Indice/Solution : single module-scoped AsyncAnthropic(max_retries=4, timeout=30); catch RateLimitError / OverloadedError / APITimeoutError / APIStatusError distinctly; put cache_control: {"type": "ephemeral"} on the frozen system block and assert usage.cache_read_input_tokens > 0 on the second call. Log input_tokens/output_tokens/cache_read per call. Write a test that injects a 429 (monkeypatch the transport) and asserts the wrapper retried, not crashed.

6. Defend the number — token & cost budget

Objectif : given a prompt + expected output size, defend a per-request cost figure and a max_tokens choice with real measurements.

Indice/Solution : count input tokens with client.messages.count_tokens(model="claude-opus-4-8", ...)not tiktoken (it's OpenAI's tokenizer and undercounts Claude by 15–20%+). Multiply input by $5/Mtok and output by $25/Mtok (Opus 4.8 at 1M context). Show how prompt caching changes the math (cache reads ≈ 0.1× input price) and what max_tokens you'd set so you neither truncate (stop_reason == "max_tokens") nor over-provision. The deliverable is a defensible number, not a guess.

🎤 En entretien

Short, senior-level questions this topic invites — with the one-line answer.
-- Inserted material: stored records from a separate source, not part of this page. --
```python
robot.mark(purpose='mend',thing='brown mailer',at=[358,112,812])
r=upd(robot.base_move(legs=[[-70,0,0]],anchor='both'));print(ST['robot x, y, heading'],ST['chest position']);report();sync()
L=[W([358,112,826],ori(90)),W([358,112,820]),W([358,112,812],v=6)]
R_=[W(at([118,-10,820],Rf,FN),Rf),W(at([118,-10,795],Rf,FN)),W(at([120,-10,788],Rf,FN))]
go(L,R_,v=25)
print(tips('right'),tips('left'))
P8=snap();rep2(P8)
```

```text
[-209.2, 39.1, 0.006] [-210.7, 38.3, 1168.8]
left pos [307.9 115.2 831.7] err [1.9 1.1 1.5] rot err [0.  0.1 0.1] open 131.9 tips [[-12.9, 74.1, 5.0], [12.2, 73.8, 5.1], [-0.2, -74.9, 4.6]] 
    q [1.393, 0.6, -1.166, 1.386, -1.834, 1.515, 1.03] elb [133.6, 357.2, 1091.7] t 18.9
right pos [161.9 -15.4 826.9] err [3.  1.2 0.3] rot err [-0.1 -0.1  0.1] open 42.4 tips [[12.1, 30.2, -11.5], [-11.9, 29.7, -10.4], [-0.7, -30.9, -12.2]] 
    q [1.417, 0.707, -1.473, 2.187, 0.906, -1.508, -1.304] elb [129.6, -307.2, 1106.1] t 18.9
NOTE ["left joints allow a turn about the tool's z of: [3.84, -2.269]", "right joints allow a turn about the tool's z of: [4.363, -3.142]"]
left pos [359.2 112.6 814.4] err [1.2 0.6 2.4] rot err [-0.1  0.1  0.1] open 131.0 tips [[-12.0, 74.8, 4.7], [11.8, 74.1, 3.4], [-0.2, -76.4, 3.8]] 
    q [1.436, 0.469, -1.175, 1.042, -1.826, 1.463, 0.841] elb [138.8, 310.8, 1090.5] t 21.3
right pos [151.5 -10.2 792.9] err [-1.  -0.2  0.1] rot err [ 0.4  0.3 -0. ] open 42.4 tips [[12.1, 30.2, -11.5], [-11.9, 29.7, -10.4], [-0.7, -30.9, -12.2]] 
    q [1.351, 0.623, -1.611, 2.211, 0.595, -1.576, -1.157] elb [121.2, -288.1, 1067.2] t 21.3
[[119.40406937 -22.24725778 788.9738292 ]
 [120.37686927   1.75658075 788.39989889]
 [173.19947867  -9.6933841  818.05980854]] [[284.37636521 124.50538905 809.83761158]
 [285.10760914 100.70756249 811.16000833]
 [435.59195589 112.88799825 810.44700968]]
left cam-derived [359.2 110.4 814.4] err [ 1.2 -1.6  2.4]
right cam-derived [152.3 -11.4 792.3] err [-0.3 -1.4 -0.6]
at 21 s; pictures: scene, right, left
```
  • "Python type hints are erased at runtime like TS — so why does Pydantic 'work'?" Pydantic reads the annotations via reflection in __init__ and validates at runtime; the hints aren't enforced by the interpreter, they're enforced by the library — so a BaseModel/FastAPI boundary validates while a plain function arg only gets checked by mypy in CI.

  • "A teammate calls an async def and gets <coroutine object> instead of a result. What happened and how does TS differ?" They forgot to await (or to run it on a loop) — Python returns the un-awaited coroutine and emits only a RuntimeWarning; TS would have given a Promise the type checker flags, so run mypy/pyright which catch un-awaited coroutines too.

  • "asyncio.gather over 5,000 LLM calls — what breaks, and what do you change?" Unbounded concurrency trips a 429 (and can OOM), and the default fail-fast cancels good calls on the first error — bound with a Semaphore and pass return_exceptions=True, then filter successes.

  • "Why is AsyncAnthropic the default on a FastAPI server, and what's the worst-case if you use the sync client?" A sync SDK call inside an async def blocks the single event-loop thread for the whole multi-second model call, so throughput collapses under concurrency even though it looks fine in dev — same hazard as requests in an async handler.

  • "How do you estimate the token cost of a Claude prompt, and what's the common mistake?" Call messages.count_tokens with the actual model ID (counts are model-specific); the mistake is reaching for tiktoken, which is OpenAI's tokenizer and is wrong for Claude.

Resources

When you need TypeScript instead

You can stay 80% in TypeScript for :

  • Frontend (Vercel AI SDK + Next.js)
  • MCP servers (Anthropic ships TS SDK)
  • Simple OpenAI/Anthropic API wrappers
  • Edge functions (Cloudflare Workers, Vercel)

You NEED Python for :

  • LangGraph (Python is first-class, TS is younger)
  • HuggingFace ecosystem
  • Ragas eval
  • Most academic / research code
  • Data processing at scale

→ Default to TS unless one of the above forces Python.